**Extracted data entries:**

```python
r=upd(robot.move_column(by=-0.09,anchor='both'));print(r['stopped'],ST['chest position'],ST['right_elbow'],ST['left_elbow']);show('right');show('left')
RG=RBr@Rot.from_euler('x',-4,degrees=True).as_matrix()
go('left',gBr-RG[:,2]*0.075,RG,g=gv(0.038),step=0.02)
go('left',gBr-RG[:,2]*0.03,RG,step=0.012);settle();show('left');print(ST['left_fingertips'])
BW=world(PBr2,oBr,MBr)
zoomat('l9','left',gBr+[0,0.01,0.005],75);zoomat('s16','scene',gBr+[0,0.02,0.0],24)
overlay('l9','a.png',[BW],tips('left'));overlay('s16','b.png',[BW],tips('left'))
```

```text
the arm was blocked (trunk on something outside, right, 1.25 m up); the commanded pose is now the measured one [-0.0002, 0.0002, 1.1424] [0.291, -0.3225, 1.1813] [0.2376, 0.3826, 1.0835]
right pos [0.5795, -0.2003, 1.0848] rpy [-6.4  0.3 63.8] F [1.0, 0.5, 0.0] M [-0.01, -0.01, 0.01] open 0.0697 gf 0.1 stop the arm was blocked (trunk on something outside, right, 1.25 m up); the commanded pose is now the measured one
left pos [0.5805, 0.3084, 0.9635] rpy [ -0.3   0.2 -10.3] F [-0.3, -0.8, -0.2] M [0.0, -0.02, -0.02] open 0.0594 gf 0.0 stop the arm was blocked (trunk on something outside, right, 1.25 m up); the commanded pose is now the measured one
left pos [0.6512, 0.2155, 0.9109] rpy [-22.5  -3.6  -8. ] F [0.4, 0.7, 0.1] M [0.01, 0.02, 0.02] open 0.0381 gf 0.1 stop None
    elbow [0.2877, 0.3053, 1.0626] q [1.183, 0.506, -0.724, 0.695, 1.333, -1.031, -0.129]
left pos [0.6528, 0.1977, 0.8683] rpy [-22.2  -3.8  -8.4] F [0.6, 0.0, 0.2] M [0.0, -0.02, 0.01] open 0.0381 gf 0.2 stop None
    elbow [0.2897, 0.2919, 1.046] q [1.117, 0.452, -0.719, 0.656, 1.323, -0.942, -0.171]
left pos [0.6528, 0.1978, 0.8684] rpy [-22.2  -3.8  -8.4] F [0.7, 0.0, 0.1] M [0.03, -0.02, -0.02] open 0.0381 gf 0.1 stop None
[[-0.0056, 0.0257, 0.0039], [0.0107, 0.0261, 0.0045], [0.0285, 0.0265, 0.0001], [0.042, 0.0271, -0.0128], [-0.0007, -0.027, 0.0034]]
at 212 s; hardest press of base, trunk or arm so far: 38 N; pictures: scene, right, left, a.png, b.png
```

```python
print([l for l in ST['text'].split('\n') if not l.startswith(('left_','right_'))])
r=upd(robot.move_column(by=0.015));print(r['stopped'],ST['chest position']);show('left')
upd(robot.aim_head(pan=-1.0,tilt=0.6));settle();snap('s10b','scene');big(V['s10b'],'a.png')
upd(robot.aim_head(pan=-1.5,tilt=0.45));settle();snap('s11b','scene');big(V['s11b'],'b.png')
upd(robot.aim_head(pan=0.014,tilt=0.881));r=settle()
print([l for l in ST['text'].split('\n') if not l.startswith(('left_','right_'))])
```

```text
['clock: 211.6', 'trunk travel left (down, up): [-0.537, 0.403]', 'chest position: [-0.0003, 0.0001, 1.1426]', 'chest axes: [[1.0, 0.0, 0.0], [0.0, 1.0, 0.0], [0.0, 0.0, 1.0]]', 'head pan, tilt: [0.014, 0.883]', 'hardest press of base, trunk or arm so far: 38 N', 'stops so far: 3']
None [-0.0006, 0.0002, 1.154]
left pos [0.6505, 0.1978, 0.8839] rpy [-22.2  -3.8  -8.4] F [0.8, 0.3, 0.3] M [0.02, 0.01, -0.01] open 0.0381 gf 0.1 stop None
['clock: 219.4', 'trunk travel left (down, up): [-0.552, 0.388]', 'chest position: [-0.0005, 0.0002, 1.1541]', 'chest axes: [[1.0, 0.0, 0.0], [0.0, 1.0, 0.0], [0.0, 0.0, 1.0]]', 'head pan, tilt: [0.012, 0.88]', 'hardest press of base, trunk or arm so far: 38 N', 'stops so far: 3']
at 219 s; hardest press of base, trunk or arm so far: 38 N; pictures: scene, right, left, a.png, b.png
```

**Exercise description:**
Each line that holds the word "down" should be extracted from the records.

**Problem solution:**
['clock: 211.6', 'trunk travel left (down, up): [-0.537, 0.403]', 'chest position: [-0.0003, 0.0001, 1.1426]', 'chest axes: [[1.0, 0.0, 0.0], [0.0, 1.0, 0.0], [0.0, 0.0, 1.0]]', 'head pan, tilt: [0.014, 0.883]', 'hardest press of base, trunk or arm so far: 38 N', 'stops so far: 3']
['clock: 219.4', 'trunk travel left (down, up): [-0.552, 0.388]', 'chest position: [-0.0005, 0.0002, 1.1541]', 'chest axes: [[1.0, 0.0, 0.0], [0.0, 1.0, 0.0], [0.0, 0.0, 1.0]]', 'head pan, tilt: [0.012, 0.88]', 'hardest press of base, trunk or arm so far: 38 N', 'stops so far: 3']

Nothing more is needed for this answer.